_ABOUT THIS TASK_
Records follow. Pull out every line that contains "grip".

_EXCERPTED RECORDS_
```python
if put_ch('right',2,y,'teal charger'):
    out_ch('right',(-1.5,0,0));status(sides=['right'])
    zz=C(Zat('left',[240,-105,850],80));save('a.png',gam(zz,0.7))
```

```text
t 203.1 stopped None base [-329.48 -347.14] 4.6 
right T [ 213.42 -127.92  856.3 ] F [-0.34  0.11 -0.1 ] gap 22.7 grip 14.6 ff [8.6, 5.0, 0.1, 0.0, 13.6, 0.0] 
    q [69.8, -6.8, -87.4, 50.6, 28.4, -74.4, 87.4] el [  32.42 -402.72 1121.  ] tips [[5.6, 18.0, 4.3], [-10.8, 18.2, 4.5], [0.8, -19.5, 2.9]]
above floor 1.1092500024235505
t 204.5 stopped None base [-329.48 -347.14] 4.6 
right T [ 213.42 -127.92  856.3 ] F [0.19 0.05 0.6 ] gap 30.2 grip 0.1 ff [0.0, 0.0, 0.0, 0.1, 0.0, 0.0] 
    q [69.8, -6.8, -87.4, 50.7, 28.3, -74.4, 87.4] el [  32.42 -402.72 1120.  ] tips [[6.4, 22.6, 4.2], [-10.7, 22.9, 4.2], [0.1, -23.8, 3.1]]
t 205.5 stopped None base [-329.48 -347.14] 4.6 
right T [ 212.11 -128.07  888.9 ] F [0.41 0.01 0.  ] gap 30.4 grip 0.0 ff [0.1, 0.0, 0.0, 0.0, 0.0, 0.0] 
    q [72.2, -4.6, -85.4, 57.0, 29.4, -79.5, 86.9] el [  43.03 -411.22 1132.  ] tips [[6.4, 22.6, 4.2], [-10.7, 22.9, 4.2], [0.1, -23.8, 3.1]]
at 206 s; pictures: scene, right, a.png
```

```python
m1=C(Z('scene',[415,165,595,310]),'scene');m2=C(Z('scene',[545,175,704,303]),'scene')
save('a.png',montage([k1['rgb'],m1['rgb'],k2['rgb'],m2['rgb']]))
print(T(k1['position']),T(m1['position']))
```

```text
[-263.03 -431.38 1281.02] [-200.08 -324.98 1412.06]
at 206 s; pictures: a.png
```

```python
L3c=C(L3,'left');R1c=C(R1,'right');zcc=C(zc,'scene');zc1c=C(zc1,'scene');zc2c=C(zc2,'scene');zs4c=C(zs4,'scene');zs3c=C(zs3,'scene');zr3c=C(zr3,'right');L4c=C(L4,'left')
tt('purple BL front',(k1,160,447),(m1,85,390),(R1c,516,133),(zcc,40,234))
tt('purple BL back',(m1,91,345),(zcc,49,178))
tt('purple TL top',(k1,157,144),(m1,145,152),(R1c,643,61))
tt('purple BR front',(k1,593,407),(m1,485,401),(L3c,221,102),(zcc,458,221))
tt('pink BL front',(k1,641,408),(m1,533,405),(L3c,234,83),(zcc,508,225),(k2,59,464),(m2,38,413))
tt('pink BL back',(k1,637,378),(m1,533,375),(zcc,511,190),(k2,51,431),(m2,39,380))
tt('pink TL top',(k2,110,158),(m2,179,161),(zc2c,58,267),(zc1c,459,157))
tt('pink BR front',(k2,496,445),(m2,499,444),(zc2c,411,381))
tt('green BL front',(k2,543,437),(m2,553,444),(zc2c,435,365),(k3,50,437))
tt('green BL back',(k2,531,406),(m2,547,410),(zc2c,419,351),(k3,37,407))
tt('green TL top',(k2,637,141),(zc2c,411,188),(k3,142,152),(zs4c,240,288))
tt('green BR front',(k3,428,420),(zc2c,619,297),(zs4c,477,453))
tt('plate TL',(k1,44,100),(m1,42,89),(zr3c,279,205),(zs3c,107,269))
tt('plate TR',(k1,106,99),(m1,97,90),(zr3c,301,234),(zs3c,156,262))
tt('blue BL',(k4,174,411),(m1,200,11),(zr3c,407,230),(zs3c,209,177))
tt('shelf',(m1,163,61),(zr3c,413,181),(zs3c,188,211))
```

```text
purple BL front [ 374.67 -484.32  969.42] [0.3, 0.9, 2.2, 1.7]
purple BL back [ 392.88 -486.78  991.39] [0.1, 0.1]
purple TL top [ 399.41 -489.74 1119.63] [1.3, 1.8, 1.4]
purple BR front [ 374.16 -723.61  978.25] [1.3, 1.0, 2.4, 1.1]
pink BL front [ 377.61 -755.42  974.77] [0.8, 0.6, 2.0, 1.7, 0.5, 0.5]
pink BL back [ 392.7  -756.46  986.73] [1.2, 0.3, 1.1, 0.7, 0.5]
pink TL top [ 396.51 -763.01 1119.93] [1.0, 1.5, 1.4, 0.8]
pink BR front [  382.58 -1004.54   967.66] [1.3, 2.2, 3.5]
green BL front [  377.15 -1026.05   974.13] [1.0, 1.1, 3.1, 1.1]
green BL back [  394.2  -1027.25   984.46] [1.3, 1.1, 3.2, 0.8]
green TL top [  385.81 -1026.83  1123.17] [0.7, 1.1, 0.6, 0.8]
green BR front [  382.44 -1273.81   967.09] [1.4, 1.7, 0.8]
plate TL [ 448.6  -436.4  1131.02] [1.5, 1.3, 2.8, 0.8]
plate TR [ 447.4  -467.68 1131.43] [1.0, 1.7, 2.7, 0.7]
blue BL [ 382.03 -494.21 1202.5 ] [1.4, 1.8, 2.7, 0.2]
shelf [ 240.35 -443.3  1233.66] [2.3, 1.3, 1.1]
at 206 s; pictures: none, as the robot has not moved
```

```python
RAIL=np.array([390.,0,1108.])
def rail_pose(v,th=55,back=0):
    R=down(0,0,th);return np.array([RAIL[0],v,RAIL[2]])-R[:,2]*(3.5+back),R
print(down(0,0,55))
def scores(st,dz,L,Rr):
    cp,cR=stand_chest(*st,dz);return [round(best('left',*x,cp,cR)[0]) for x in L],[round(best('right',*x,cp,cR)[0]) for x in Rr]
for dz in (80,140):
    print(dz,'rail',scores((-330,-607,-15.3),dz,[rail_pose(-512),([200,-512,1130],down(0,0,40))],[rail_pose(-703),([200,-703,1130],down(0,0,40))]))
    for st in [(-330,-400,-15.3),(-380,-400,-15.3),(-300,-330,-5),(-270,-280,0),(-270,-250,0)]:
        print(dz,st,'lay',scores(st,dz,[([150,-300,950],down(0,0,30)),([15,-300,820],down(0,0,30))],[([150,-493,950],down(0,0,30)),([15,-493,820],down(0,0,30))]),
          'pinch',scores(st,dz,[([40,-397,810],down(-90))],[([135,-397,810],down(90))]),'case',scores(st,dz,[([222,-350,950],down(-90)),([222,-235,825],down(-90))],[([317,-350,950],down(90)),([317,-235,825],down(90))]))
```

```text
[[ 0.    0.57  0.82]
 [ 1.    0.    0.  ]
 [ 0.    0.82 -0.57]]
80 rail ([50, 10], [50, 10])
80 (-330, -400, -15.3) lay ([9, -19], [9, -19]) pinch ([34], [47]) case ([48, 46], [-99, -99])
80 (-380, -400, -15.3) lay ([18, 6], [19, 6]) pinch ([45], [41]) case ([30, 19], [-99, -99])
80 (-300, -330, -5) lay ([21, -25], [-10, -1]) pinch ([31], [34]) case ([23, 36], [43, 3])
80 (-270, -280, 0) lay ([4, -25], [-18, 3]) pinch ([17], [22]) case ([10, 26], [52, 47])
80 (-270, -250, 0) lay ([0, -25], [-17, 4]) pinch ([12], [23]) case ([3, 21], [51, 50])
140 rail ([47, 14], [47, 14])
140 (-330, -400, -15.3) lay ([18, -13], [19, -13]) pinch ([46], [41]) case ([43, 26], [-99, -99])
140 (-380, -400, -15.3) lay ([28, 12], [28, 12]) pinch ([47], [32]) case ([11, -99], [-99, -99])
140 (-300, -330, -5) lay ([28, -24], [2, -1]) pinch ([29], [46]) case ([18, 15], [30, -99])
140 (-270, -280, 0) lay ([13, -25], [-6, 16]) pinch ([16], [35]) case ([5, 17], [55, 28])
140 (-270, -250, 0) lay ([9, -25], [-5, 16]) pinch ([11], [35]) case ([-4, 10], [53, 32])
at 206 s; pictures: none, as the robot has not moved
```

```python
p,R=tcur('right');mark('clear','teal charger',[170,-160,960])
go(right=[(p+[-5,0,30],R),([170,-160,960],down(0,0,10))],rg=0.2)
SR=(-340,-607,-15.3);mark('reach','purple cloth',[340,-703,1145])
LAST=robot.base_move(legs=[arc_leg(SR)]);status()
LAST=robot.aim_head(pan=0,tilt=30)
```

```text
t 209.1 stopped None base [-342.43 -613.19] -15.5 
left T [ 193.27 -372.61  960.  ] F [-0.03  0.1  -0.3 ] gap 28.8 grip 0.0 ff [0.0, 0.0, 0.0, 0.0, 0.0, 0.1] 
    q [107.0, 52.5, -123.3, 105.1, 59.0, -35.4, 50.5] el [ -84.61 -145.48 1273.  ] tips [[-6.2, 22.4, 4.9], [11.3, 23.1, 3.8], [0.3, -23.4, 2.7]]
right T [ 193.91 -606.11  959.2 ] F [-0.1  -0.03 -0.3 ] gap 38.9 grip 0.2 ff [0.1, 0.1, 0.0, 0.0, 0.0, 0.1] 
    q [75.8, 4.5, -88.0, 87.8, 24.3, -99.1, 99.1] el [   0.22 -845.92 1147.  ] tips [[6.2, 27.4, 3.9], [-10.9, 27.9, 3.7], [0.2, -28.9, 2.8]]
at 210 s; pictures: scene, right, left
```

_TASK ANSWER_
right T [ 213.42 -127.92  856.3 ] F [-0.34  0.11 -0.1 ] gap 22.7 grip 14.6 ff [8.6, 5.0, 0.1, 0.0, 13.6, 0.0] 
right T [ 213.42 -127.92  856.3 ] F [0.19 0.05 0.6 ] gap 30.2 grip 0.1 ff [0.0, 0.0, 0.0, 0.1, 0.0, 0.0] 
right T [ 212.11 -128.07  888.9 ] F [0.41 0.01 0.  ] gap 30.4 grip 0.0 ff [0.1, 0.0, 0.0, 0.0, 0.0, 0.0] 
left T [ 193.27 -372.61  960.  ] F [-0.03  0.1  -0.3 ] gap 28.8 grip 0.0 ff [0.0, 0.0, 0.0, 0.0, 0.0, 0.1] 
right T [ 193.91 -606.11  959.2 ] F [-0.1  -0.03 -0.3 ] gap 38.9 grip 0.2 ff [0.1, 0.1, 0.0, 0.0, 0.0, 0.1] 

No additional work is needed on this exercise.